Regarding the metastatic setting, immunotherapy has changed the treatment algorithm for ESCC (Figure 1). In particular, taking into account the lack of direct comparisons between different ICIs as well as the strength and limitations of the landmark trials [14,15,16,17,18,19,21,22,23,24], nivolumab and pembrolizumab are the main therapeutic options in addition to chemotherapy in the first-line setting or as a single agent in the second-line setting for ESCC. Nevertheless, if nivolumab showed to clearly improve the outcomes in those patients regardless of PD-L1 status (all comers), pembrolizumab should be reserved for patients with PD-L1 CPS ≥10. Then, camrelizumab, tislelizumab, sinlitimab and toripalimab might be promising options in Asian patients.

Figure 1

How immunotherapy has changed the treatment algorithm for metastatic ESCC. Abbreviations: 5FU: fluorouracil; CF: cisplatin, fluorouracil; PS: performance status according to ECOG scale; PD-L1: programmed death ligand-1; CPS: combined positive score.

However, is important to underline that some cited trials have included both ESCC and EAC as well as GEJA Siewert I, which are known to be completely different entities.
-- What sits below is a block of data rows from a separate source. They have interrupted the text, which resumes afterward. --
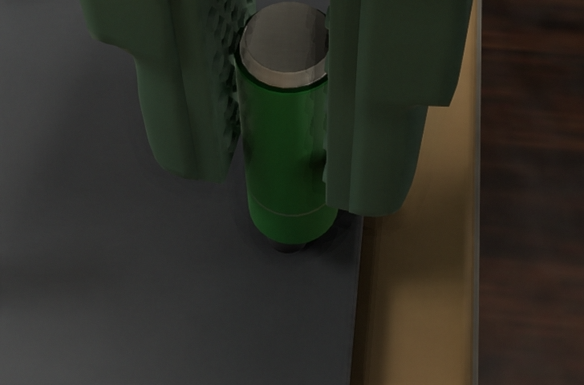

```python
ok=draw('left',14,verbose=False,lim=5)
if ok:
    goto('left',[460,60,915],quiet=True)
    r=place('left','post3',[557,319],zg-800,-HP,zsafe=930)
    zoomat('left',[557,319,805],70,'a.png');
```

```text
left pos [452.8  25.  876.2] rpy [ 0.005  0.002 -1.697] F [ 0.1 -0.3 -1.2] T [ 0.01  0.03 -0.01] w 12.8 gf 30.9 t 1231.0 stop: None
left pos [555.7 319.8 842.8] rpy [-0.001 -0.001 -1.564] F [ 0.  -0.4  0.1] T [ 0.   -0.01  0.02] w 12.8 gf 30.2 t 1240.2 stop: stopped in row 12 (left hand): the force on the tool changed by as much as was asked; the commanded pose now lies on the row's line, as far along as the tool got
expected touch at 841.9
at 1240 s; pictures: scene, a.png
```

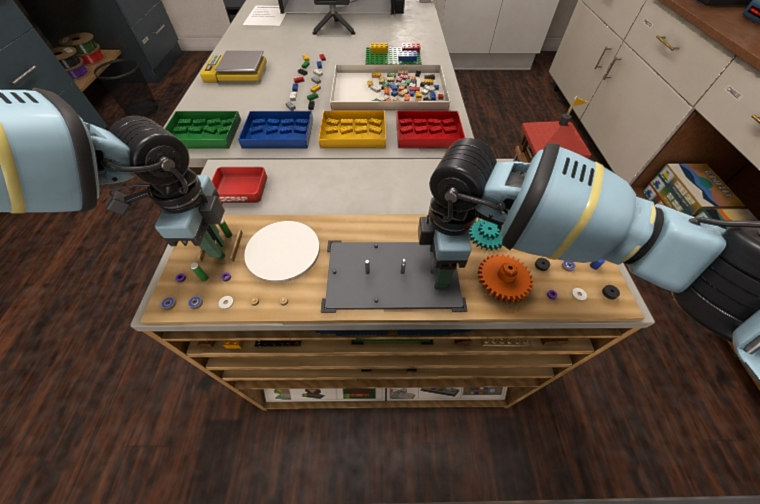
Additionally, there is still a debate regarding the influence of ethnicity in the responses, due to the peculiarities of ESCC in Asian versus non-Asian patients and their immune signatures.

Thus, the selection of patients to candidate to immunotherapy is still hard. First, we should do clinical and general considerations, such as the evaluation of the treatment goal, the tumour burden and the presence of a symptomatic disease, which might guide the choice depending, for instance, on the need for a rapid response. Then, even if the landmark trials [14,15,16,17,18,21,22,23,24] have shown the existence of a group of patients who benefit more from immunotherapy and maintain the response for a very long time (so-called “responders”), there is still a lack of validated molecular biomarkers that can help in the patients’ selection. In this regard, PD-L1 expression seems to be the most promising biomarker for ICIs. However, PD-L1 is heterogeneously expressed in tumours; additionally, the consensus about the PD-L1 assays, scores (e.g., CPS versus TPS) and cut-offs are still lacking. Thus, starting from PD-L1, other more reliable biomarkers are also needed.
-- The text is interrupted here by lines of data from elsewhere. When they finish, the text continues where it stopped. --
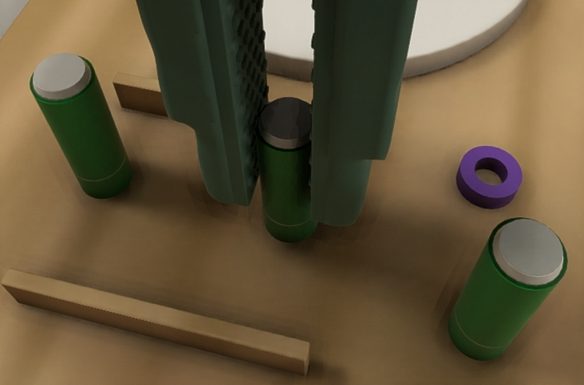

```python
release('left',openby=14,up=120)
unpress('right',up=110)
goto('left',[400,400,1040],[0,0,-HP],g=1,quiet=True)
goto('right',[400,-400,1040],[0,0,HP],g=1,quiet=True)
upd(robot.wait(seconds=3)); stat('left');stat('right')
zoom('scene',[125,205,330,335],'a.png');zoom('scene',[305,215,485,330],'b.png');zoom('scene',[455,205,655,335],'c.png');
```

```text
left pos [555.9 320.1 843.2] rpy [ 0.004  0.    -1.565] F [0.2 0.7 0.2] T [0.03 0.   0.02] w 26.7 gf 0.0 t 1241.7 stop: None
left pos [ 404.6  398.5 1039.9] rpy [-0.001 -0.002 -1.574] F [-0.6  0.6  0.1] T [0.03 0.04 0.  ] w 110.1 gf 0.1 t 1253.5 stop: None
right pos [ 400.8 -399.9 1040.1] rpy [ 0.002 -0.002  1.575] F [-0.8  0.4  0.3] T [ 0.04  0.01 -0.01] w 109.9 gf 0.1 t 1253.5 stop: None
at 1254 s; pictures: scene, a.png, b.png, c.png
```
In conclusion, the therapeutic landscape for ESCC is quickly changing. Immunotherapy is becoming an important part of treatment and the continuum of care is not a chimaera in this type of tumour anymore. In this scenario, a multidisciplinary evaluation of the patients is mandatory in order to provide them with proper care that is both the choice of the best and tailored therapeutic strategy/algorithm and simultaneous palliative cares. For instance, the evaluation of nutritional status starting from the diagnosis as well as the palliation of dysphagia or haemorrhages is of huge importance in these patients, requiring dedicated and expert health professionals, mainly working in high volume cancer centres.

However, the journey towards a tailored treatment for those patients is just started and more advances are urgently needed. In this regard, the role of target therapies in addition to immunotherapy, the influence of TME in the response to immunotherapy, the role of ethnicity, the association between immunotherapy and radiotherapy, how to overcome the resistance to immunotherapy, as well as practical manners, such as the best treatment option for elderly people, are unsolved and debated issues today. Finally, further prospective and dedicated trials are still needed in order to find some molecular biomarkers able to predict the response and the prognosis in patients receiving immunotherapy.